Cumhurbaşkanlığı hükümet sistemi (CBHS) olarak adlandırdıkları ve sürdürülemez özelliği giderek apaçık hale gelen tek kişi yönetimini pekiştirmek ile Suriye müdahalesi arasındaki ilişki açık.

Karar alıcı makam, TBMM veya Bakanlar Kurulu değil, tek kişi.

Dış politika bakımından; –diğer alanlarda olduğu gibi- geleneksel diploması ilkeleri ikinci plana atıldığı için, uluslararası kamuoyunu bilgilendirme veya ikna etme konusundaki gerileme ve yetersizlik de kaçınılmaz.

Suriye müdahalesinin, -eğreti de olsa- yönetim lehine olası sonuçlar doğurması, CBHS’yi meşrulaştırmak veya pekiştirmek için kullanılacak görünüyor.

Yanılmayalım: Müdahale konusunda farklı sözcük kullanan kişilerin, -milletvekili de olsa- soruşturmaya tabi tutulabilmesi ile CBHS arasında doğrudan ilişki var.

Bu çerçevede, savcıların hemen harekete geçmesi ile Hakimler ve Savcılar Kurulu’nun oluşum tarzı arasındaki ilişki de açık.

Sonuç olarak CBHS, dış politikada olduğu gibi içeride hak ve özgürlükler üzerinde de olumsuz sonuçlar doğurmaya devam ediyor.

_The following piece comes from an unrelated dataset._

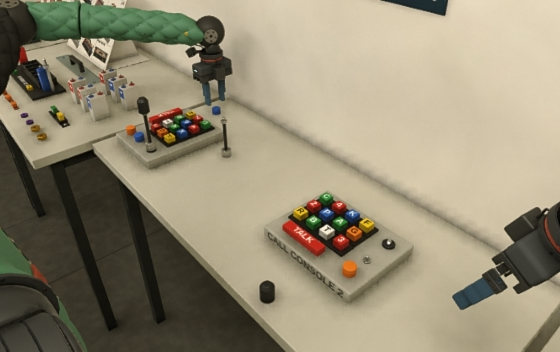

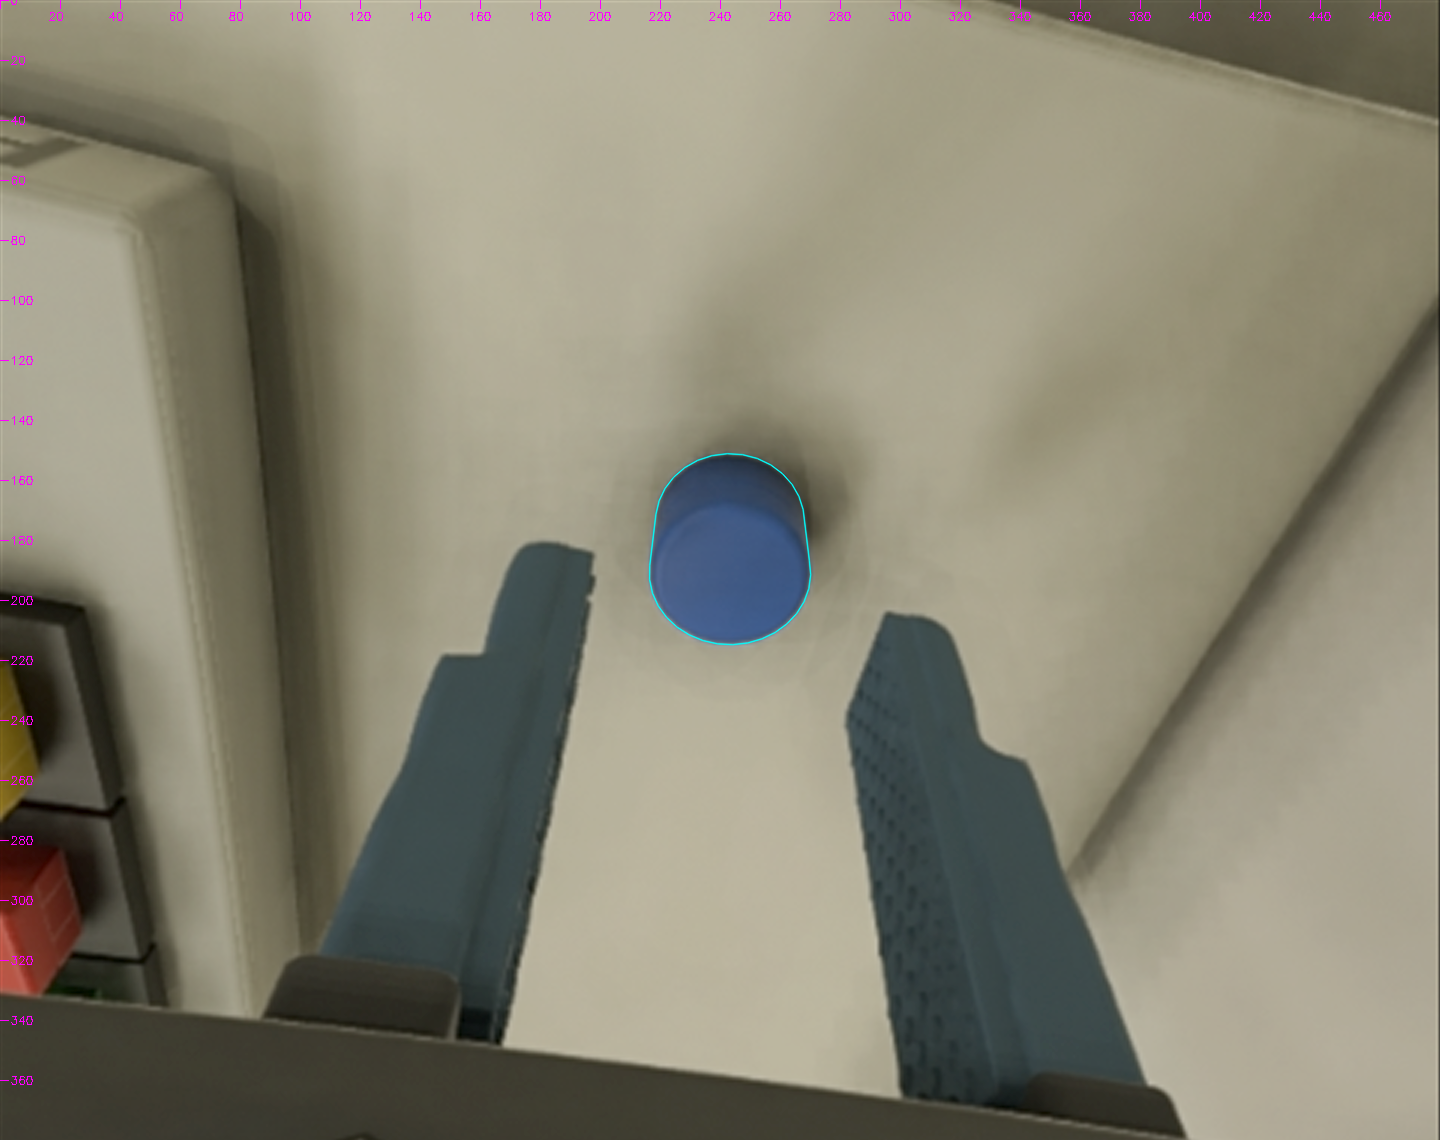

ANAYASA’YA AYKIRILIK DAYANAĞI OLAMAZ

TBMM’de de, monokrasi yanlıları, her vesile ile, “artık CBHS var” bahanesini kullanıyor. Oysa CBHS, bir siyasal kavram olarak kullanılsa da, anayasal dayanaktan yoksun. Bu nedenle, normatif değere sahip anayasal hükümlerin yerine geçemez; dolayısıyla, CBHS, Anayasa’ya aykırı bir yasayı meşrulaştıramaz ve geçerli kılamaz. Bu konuyu daha çok işlememiz gerekir.